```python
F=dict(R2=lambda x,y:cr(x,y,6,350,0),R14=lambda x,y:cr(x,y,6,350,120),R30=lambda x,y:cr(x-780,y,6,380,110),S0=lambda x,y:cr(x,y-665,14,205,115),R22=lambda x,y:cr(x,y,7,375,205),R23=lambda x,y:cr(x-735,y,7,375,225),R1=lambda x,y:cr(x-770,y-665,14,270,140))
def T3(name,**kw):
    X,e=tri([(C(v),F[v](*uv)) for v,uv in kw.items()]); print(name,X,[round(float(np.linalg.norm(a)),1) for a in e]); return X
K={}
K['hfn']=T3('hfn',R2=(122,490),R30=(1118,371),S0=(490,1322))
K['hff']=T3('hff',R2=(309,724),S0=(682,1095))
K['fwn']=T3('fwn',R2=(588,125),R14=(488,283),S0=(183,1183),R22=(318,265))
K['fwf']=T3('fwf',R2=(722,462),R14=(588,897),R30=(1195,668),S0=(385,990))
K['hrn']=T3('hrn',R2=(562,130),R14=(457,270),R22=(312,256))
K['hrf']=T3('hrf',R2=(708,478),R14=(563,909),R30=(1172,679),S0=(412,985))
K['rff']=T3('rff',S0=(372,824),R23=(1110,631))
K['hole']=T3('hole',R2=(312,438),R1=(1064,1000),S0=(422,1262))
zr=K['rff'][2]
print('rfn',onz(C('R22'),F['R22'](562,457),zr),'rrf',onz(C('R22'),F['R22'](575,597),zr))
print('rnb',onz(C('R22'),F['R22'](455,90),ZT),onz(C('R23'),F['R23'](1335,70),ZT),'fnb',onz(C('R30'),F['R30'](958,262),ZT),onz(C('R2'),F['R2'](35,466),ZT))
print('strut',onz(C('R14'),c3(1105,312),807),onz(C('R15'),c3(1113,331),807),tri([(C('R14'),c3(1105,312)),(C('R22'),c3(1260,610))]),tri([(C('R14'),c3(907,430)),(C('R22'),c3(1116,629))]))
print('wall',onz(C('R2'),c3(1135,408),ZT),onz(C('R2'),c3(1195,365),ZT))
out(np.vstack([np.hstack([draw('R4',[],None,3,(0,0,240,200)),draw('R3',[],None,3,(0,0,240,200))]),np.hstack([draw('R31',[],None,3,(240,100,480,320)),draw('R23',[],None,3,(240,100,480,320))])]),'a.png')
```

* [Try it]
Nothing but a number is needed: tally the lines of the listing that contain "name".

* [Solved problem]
2